Tak diduga beredar kabar tentang Pater Lishout, demikian sapaan akrabnya yang akan meninggalkan masyarakat Papua umumnya dan umat Keuskupan Jayapura khususnya. Imam Allah yang sejak masih muda datang ke Papua sebagai misionaris ini akan meninggalkan kenangan yang tak terlupakan bagi umat Katolik di tanah Papua, khususnya bagi umat Katolik di Dekenat Pegunungan Tengah, tempat beliau banyak menghabiskan masa pelayanannya.
Ketika mendengar informasi bahwa Pater Lishout akan pamit ke tanah kelahirannya di Belanda, maka kelompok kategorial suku Hubula di kota Jayapura mengadakan acara misa syukur dan perpisahan di Kapela Yesus Pilamo Angkasa. Misa dipimpin oleh Pastor Paroki Katedral, RD. Robby Tandilinting didampingi sejumlah imam.
Tema yang diusung dalam misa syukur dan perpisahan ini adalah: “Aku Datang Bukan untuk Meniadakan melainkan untuk Menggenapi Nilai-nilai Budaya” (Bdk. Mat. 5:17). Tema ini amat kontekstual dengan apa yang telah dilakukan oleh Pater Lishout selama berkarya di tanah Papua ini. Beliau sejak muda berani meninggalkan tanah kelahirannya menuju tanah Papua sejak tahun 1963. Sekedar diketahui, Pater Lishout telah berkarya di Keuskupan Jayapura selama 56 tahun: Di Wamena 25 tahun, Bilogai –kini Intan Jaya 7 tahun, pernah menjadi Rektor SPG Taruna Bhakti Waena dan juga Pastor Paroki Katedral kala itu.
Seluruh hidup Pater Lishout sejak masa muda hingga kini berusia 84 tahun telah ia baktikan untuk umat Katolik Keuskupan Jayapura. Ia telah banyak menaburkan benih-benih Sabda dalam hati manusia Papua agar semakin beriman kepada Allah Tritunggal. Ia tidak hanya mewartakan Sabda Allah tetapi juga mempraktekkan sabda itu dengan berbagai tindakan nyata. Misalnya beliau menulis kamus dalam bahasa Balim, menulis buku tentang Sejarah Gereja Katolik di Lembah Balim, menerjemahkan lagu-lagu liturgis dalam bahasa daerah Baliem dan sejumlah karya mulia lainnya yang tak dapat dihitung satu demi satu.
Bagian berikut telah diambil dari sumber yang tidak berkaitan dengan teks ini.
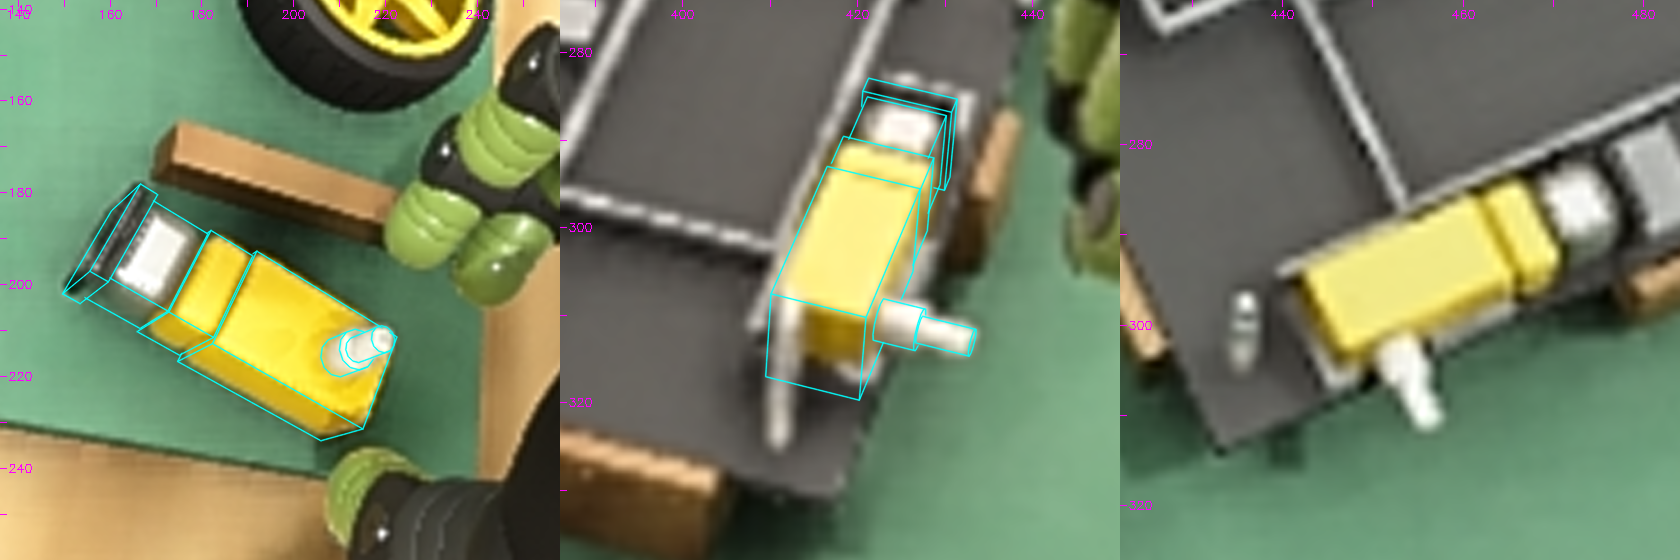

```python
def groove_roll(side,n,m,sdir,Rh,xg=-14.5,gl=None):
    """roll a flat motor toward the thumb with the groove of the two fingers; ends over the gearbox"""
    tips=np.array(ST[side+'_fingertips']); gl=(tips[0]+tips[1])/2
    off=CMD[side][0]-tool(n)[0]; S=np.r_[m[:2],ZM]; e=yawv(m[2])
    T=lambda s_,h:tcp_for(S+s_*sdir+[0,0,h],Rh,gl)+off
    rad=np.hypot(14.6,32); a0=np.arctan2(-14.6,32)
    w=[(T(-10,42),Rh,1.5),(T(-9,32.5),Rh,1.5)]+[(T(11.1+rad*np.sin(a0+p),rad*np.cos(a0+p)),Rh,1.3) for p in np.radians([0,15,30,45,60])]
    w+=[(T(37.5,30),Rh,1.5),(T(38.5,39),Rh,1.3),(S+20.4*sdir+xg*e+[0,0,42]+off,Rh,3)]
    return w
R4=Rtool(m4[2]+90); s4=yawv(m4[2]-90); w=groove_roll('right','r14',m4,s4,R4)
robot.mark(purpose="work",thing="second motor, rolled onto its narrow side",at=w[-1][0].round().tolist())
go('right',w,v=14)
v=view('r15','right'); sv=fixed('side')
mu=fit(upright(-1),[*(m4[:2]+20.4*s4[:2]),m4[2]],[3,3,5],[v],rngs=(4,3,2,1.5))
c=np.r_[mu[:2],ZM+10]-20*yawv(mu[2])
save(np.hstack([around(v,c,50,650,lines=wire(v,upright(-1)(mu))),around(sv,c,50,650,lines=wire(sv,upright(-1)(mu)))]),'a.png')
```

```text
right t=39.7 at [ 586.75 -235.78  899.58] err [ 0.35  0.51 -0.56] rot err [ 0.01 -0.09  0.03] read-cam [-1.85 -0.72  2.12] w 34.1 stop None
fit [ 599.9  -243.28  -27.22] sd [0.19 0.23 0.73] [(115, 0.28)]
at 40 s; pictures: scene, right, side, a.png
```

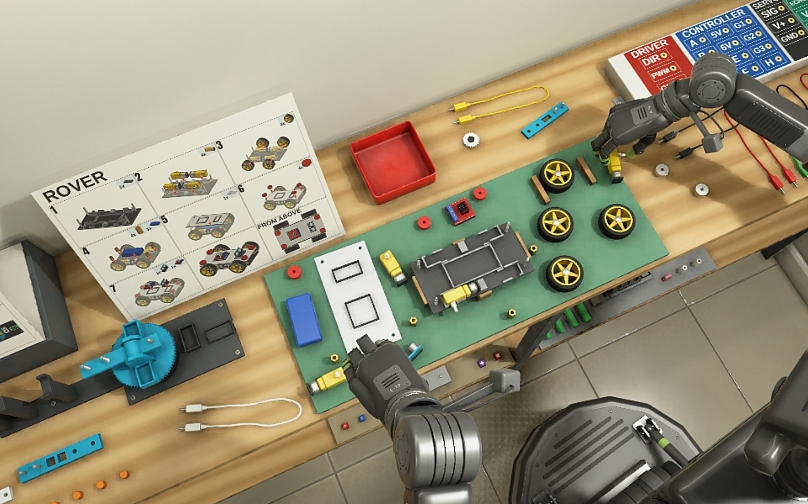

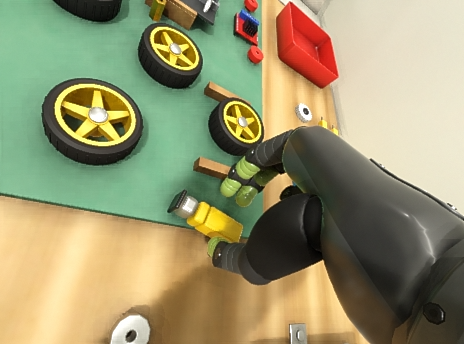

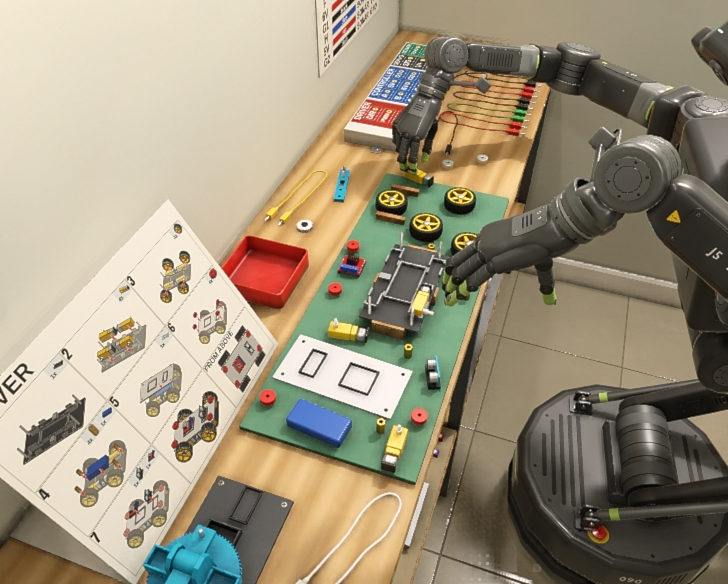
Rasanya berat untuk melepaskan pater pergi ke tanah leluhurmu dan tentu pater pun mengalami pergumulan yang sama, berat rasanya meninggalkan tanah Papua; namun apalah daya. Pater harus pulang menghabiskan sisa hidupnya di Belanda berhubung faktor usia dan juga kondisi kesehatannya yang masih belum pulih total. Kami berharap pater tetap mendoakan kami umatmu yang ada di Tanah Papua ini khususnya umat Katolik di Keuskupan Jayapura.
Sampai jumpa tete pater, entah di mana…. nopase waaa, Aita Amakanenee. Byeeeee.
Oleh: (Seorang Imam Projo Pertama dari Paroki Bilogai, salah satu tempat tugas Pater Frans Lishout OFM kala itu. Salah satu faktor penulis menjadi imam adalah berkat benih Sabda Allah yang ditaburkan Pater Frans Lishout di wilayah Dugindoga-Kemandoga, Paroki Bilogai, Intan Jaya).